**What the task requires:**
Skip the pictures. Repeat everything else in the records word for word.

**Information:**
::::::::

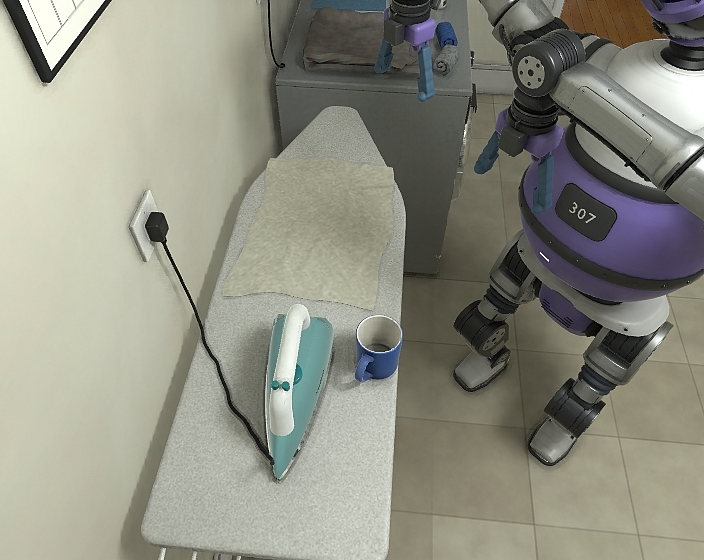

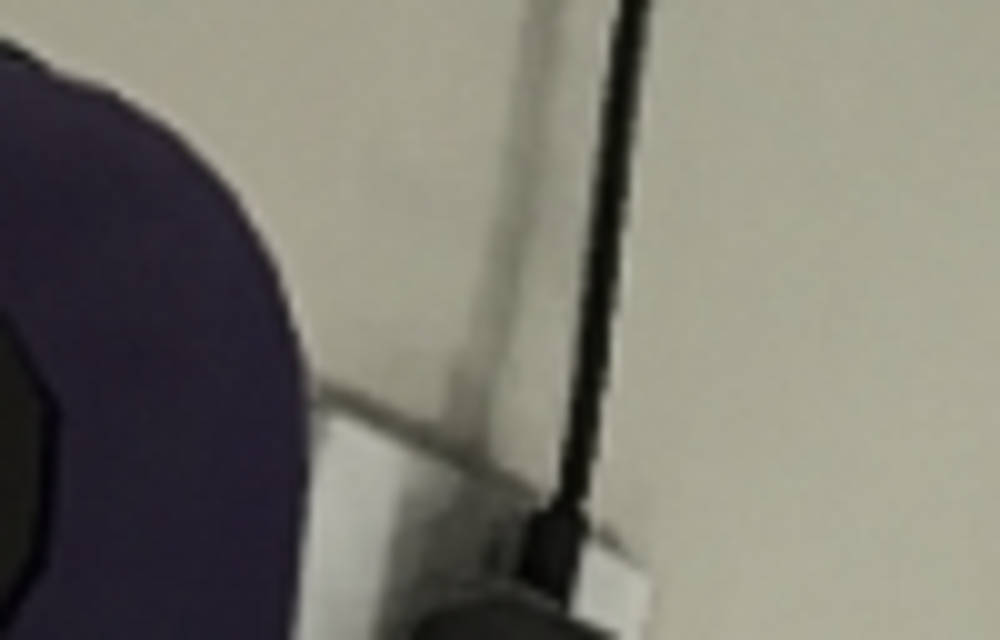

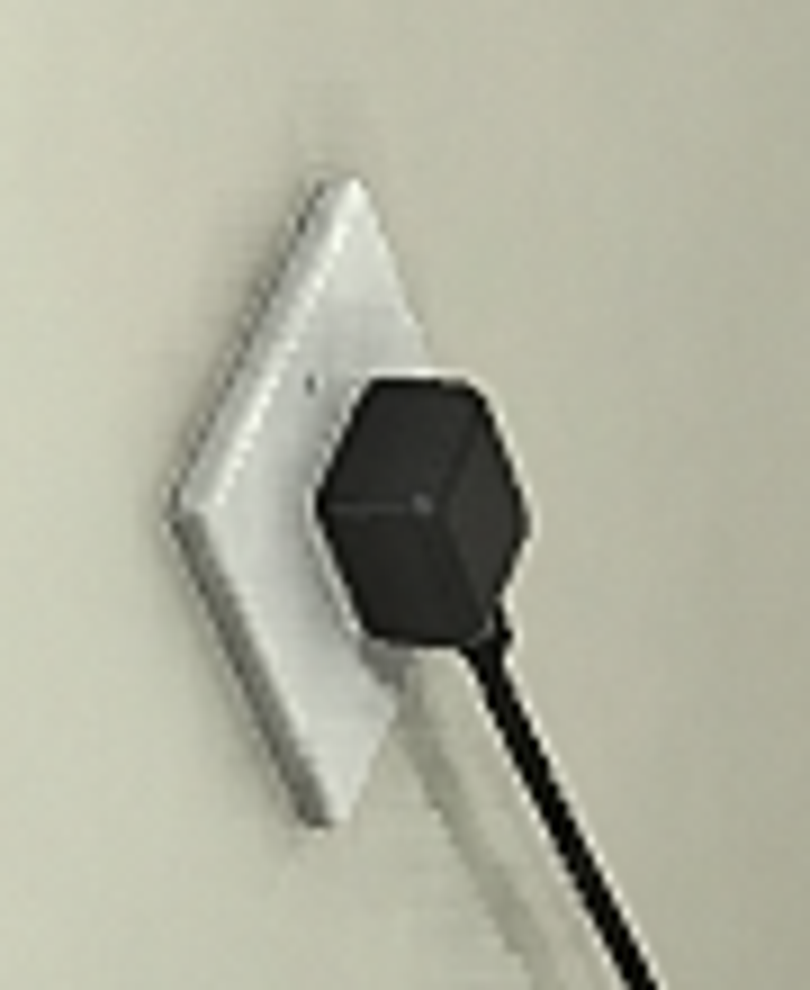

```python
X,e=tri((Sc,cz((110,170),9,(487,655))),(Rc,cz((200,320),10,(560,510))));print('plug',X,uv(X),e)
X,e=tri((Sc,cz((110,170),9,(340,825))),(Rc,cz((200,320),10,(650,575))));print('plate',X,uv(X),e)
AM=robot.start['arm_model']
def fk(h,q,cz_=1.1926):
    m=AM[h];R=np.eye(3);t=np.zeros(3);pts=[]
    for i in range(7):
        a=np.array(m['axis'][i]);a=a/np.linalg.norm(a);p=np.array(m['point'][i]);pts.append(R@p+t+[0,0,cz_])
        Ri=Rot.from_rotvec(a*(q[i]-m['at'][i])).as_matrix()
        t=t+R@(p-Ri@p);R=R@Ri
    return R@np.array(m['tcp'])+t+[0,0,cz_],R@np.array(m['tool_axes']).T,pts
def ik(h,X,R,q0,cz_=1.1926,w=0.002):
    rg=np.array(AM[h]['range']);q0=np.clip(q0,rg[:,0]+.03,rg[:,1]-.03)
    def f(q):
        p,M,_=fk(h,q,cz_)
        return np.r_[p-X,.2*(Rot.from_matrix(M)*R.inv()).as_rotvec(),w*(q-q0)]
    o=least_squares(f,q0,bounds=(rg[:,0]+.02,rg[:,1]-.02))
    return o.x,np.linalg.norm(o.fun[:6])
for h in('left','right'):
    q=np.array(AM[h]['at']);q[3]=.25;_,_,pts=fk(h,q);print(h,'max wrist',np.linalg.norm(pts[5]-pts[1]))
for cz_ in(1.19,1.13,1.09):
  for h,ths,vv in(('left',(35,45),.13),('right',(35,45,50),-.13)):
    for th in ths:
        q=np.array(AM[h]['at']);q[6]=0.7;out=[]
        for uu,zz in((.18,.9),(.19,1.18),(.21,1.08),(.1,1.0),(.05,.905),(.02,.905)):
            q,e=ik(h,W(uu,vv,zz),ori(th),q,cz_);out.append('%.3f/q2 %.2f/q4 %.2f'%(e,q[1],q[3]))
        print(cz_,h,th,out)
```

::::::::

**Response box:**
```python
X,e=tri((Sc,cz((110,170),9,(487,655))),(Rc,cz((200,320),10,(560,510))));print('plug',X,uv(X),e)
X,e=tri((Sc,cz((110,170),9,(340,825))),(Rc,cz((200,320),10,(650,575))));print('plate',X,uv(X),e)
AM=robot.start['arm_model']
def fk(h,q,cz_=1.1926):
    m=AM[h];R=np.eye(3);t=np.zeros(3);pts=[]
    for i in range(7):
        a=np.array(m['axis'][i]);a=a/np.linalg.norm(a);p=np.array(m['point'][i]);pts.append(R@p+t+[0,0,cz_])
        Ri=Rot.from_rotvec(a*(q[i]-m['at'][i])).as_matrix()
        t=t+R@(p-Ri@p);R=R@Ri
    return R@np.array(m['tcp'])+t+[0,0,cz_],R@np.array(m['tool_axes']).T,pts
def ik(h,X,R,q0,cz_=1.1926,w=0.002):
    rg=np.array(AM[h]['range']);q0=np.clip(q0,rg[:,0]+.03,rg[:,1]-.03)
    def f(q):
        p,M,_=fk(h,q,cz_)
        return np.r_[p-X,.2*(Rot.from_matrix(M)*R.inv()).as_rotvec(),w*(q-q0)]
    o=least_squares(f,q0,bounds=(rg[:,0]+.02,rg[:,1]-.02))
    return o.x,np.linalg.norm(o.fun[:6])
for h in('left','right'):
    q=np.array(AM[h]['at']);q[3]=.25;_,_,pts=fk(h,q);print(h,'max wrist',np.linalg.norm(pts[5]-pts[1]))
for cz_ in(1.19,1.13,1.09):
  for h,ths,vv in(('left',(35,45),.13),('right',(35,45,50),-.13)):
    for th in ths:
        q=np.array(AM[h]['at']);q[6]=0.7;out=[]
        for uu,zz in((.18,.9),(.19,1.18),(.21,1.08),(.1,1.0),(.05,.905),(.02,.905)):
            q,e=ik(h,W(uu,vv,zz),ori(th),q,cz_);out.append('%.3f/q2 %.2f/q4 %.2f'%(e,q[1],q[3]))
        print(cz_,h,th,out)
```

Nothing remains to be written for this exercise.